While Raikes rejected the latter as financially quite out of the question, he did offer
to extend Macmillan’s leave until July 1934 on condition that he committed himself
to return then. In September, after an urgent cable from Raikes, Macmillan finally
submitted his resignation. In his autobiography he advanced two major reasons for
this decision. The first was that he was not prepared to risk abandoning his book,
and the second that he was not prepared to be silenced politically; ‘I wondered after
the storms of the previous year whether I could fit again into South African
university life. Perhaps I would not last there long, especially once the book was
published—if it ever was’.
The third, unmentioned major reason, was personal.
He was not prepared to abandon Mona.
About a year later Mona discovered she was pregnant, and Macmillan immediately
wrote to Jean requesting a divorce, which went through in the next year. Jean
herself moved to England in 1935, where she gained employment as a social
worker. ‘There is nothing in the struggle of the last years to be proud of’, she wrote
back to Margaret Ballinger, ‘there is much to be forgotten, and thankfulness that
peace has come to us both, I think, at last’. She declared Macmillan had not
intended to hurt her, and that ‘he still treats me like a mother, and for this I must be
26
Mona Macmillan, Mona’s Story, chap. 4.
in part to blame’.27
The news that Macmillan received from Wits on the fate of Margaret Hodgson and
the History Department, and on developments in the wider society, convinced him
that he had made the right decision in resigning. On hearing from Hodgson that his
‘brightest stars’, C.W. de Kiewiet and Hodgson herself, had been overlooked in the
appointment of his successor, he wrote ‘They of course passed her over, and with
much political scheming…have appointed Fouché of Pretoria. Peg adds that he is
anti-native and “regrets” my work for Philip and Co.! The Bantu Studies social
workers are wrecking everything, and affairs are shaping (as they may until they
provoke the blacks into kicking) for an Afrikaner Nazidom.
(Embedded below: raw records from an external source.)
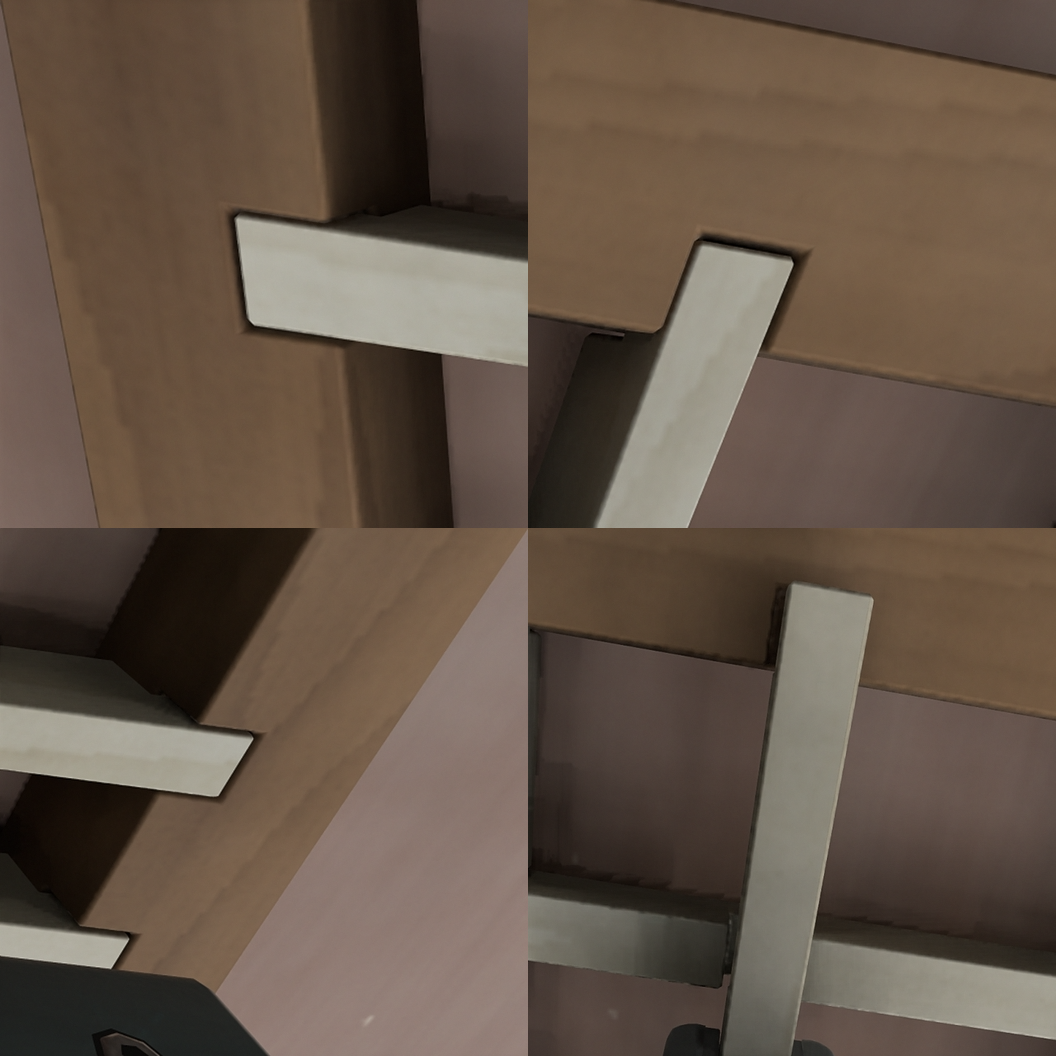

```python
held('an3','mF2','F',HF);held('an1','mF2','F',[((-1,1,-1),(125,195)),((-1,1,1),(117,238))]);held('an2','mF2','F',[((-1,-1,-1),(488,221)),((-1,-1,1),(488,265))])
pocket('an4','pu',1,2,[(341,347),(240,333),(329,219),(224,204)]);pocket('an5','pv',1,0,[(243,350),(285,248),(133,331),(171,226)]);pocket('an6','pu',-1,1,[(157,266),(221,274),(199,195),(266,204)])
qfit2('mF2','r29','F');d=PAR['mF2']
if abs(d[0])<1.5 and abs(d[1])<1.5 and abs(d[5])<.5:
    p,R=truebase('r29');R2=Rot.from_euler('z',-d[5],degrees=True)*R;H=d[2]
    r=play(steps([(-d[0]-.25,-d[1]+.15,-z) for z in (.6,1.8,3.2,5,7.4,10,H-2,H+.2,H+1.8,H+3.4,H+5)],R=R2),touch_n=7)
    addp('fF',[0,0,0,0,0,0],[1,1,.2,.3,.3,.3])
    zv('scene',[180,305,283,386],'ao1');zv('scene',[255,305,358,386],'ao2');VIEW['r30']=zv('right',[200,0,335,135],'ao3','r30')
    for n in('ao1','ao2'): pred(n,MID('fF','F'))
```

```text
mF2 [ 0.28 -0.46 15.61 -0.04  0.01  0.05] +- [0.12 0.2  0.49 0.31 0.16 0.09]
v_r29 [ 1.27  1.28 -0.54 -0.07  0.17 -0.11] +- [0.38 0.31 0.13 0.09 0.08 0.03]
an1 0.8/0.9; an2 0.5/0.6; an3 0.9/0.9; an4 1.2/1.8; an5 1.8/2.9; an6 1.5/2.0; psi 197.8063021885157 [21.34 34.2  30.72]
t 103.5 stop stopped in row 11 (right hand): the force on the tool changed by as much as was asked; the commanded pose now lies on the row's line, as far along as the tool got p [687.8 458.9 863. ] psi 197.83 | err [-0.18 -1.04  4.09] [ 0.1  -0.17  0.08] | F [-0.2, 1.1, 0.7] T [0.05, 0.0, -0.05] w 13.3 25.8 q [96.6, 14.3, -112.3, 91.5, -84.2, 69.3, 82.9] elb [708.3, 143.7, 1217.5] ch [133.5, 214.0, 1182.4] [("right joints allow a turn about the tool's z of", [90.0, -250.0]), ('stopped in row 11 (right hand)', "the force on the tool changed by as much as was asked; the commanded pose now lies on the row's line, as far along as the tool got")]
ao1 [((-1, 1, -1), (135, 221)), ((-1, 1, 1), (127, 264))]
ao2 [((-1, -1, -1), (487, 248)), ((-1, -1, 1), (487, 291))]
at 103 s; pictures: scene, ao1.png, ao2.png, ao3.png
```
To all of which my
reaction is only gratitude to be out of it all; out of a place where my style would be
badly cramped, and clearly placed for a new and more useful start’. In fact, as he
conceded in his autobiography, his ‘future was not so easy’.28 He was not again to
obtain an academic post until after the war.
Three universities, Oxford, Natal, and Edinburgh, awarded Macmillan honorary
doctorates in recognition of his pioneer contribution to the historiography of South
Africa, but Rhodes and Wits never so honoured him. Wits declined to offer him an
honorary degree as its hierarchy, while prepared to forget the political controversy
he aroused, remained unwilling to forgive his liaison as a married man with the
daughter of the Vice-Admiral.29
27
Jean Macmillan to Margaret Ballinger, 14 November 1935, Ballinger Papers A 410/B 2.16.1.
28
Macmillan, Autobiography, 246-47.
29
As told by I. Glyn Thomas, Vice Principal, and A. de V. Herholdt, Registrar, to Noel Garson, then
a lecturer in the History Department, after Macmillan had delivered a lecture at Wits when out in
South Africa to receive his honoray doctorate from Natal University.